Maybe not. While the site is set up to notify you if a user tries to screen grab the image, it’s not clear if they can actually prevent someone from trying to do so. And even if they have put in that kind of control, I can practically guarantee there are computer whiz kids out there trying to hack their way through those controls as I type. Furthermore, as the New York Times blogger Nick Bilton notes, there is nothing to prevent a user from snapping a picture of the photo on the screen using a different camera.

How big a problem is sexting for our kids anyway? Hard to tell. Lots of anecdotal evidence but very little good quality research out there. Bilton cites a yet-to-be released  Pew Research Center’s Internet and American Life Project that shows 6% of adult Americans admitting to having sent a sexually suggestive or nude picture of themselves, but only 3% of American teens.
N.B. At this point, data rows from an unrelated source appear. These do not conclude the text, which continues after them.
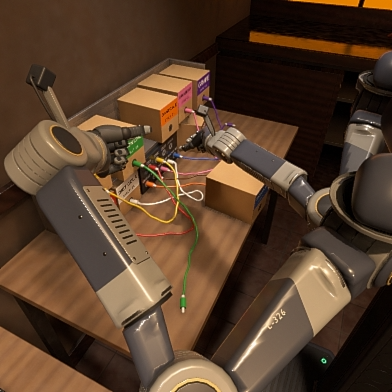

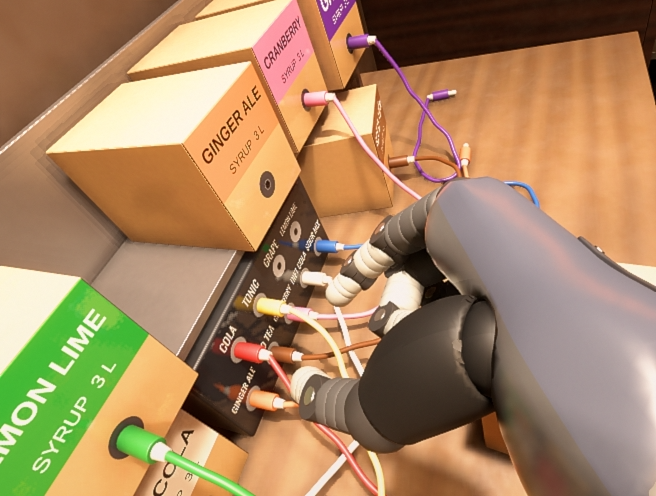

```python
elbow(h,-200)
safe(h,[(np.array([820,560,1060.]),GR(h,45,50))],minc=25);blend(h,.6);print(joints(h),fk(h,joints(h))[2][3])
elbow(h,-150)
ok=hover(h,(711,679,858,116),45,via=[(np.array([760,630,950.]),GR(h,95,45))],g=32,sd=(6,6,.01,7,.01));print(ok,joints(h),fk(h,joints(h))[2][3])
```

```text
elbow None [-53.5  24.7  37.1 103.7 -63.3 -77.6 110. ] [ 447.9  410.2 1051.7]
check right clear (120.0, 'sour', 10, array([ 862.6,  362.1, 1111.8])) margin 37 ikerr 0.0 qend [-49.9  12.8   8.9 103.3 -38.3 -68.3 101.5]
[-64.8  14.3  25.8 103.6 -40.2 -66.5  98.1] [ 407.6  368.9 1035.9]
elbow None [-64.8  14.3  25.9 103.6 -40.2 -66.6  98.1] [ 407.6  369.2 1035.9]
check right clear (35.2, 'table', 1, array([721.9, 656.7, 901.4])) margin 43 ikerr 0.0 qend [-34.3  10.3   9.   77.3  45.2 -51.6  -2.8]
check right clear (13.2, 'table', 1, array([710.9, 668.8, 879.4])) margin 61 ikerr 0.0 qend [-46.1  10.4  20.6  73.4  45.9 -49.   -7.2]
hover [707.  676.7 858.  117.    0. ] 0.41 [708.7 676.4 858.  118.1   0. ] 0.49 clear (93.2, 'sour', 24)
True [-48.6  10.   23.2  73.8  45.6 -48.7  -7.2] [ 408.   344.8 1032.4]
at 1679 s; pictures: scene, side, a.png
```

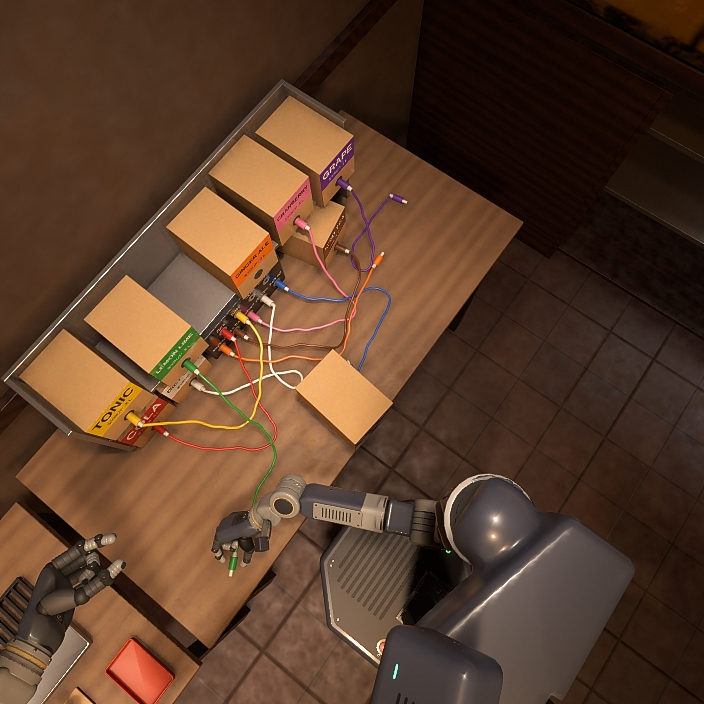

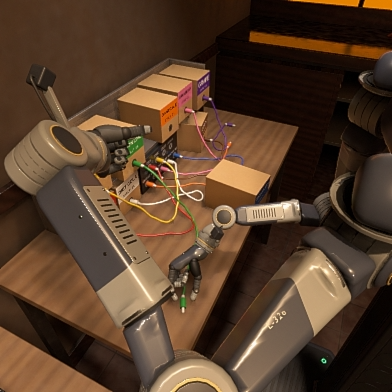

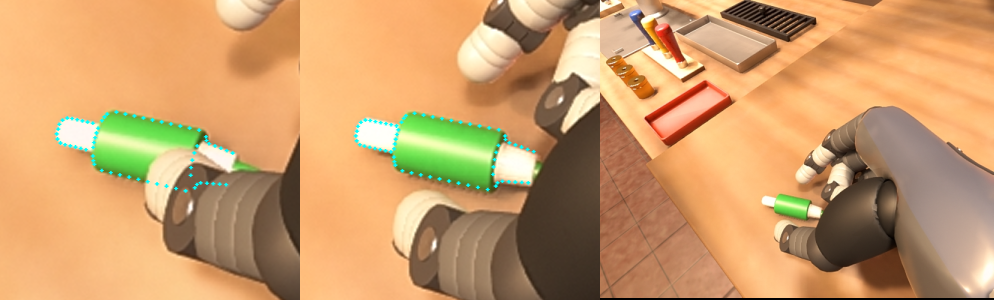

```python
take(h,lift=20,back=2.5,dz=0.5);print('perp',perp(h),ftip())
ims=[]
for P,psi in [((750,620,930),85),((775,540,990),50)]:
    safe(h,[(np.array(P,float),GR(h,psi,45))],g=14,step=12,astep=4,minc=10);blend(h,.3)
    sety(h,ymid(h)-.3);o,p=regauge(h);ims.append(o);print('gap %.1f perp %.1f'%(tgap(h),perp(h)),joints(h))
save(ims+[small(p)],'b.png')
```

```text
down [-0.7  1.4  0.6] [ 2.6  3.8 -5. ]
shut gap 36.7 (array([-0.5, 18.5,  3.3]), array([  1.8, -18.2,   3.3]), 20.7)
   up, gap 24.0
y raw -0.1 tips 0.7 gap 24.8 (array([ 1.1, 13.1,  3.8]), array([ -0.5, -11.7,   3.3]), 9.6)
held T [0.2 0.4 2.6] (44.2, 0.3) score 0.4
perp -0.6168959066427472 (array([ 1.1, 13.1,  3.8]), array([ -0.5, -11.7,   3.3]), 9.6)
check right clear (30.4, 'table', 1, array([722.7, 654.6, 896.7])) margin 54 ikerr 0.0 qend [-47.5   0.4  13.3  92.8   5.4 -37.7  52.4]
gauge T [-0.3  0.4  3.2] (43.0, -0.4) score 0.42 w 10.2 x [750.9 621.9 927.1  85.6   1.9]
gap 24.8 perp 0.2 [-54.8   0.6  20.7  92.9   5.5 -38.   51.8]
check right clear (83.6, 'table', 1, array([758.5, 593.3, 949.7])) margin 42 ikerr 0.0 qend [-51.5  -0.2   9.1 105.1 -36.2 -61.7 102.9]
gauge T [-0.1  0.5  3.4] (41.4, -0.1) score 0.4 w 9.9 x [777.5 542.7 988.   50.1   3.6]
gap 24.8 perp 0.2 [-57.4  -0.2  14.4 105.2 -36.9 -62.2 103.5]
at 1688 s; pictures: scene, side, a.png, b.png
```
Another 15% of adults admitted they had been on the receiving end of that kind of image.

This seems to suggest sexting is not nearly as big a problem as the media make it out to be. However, I do a lot of work with high school principals and teachers who would swear that figure is vastly underreported. Some of them say they deal with sexting in their schools (and the related bullying and behavioural issue) on a regular basis.

I’m not going to wade into this one. It’s not my intention to fan any kind of moral panic or hysteria concerning the hypersexuality of teens. What I am interested in is helping parents keep kids safe and using technology in productive, creative and respectful ways. The guidelines I advise in this case are the same ones I’ve always proposed:

  • Talk to your kids. Often. About everything. In the car on the way to hockey practice. In the kitchen after dinner. Late at night when they are going to bed.
  • Listen when they talk to you. Don’t cut in. Don’t have an answer for everything. Don’t offer unsolicited opinions. 
  • Know all accounts and passwords for your pre-teens and young teens.
  • Make sure they understand that their freedom online (and with cellphones) is a privilege to be earned through consistent, responsible behaviour.
  • With pre-teens and young teens, periodically review their accounts and cellphone materials with them (not behind their backs).
  • Talk about things like sexting, even if it’s embarrassing and they’d rather die. They often don’t understand the many, many ways these images can be humiliating, hurtful and destructive.
  • Tell them never to write or post anything they don’t want their parents to see. 
  • Tell them they must always be respectful to others.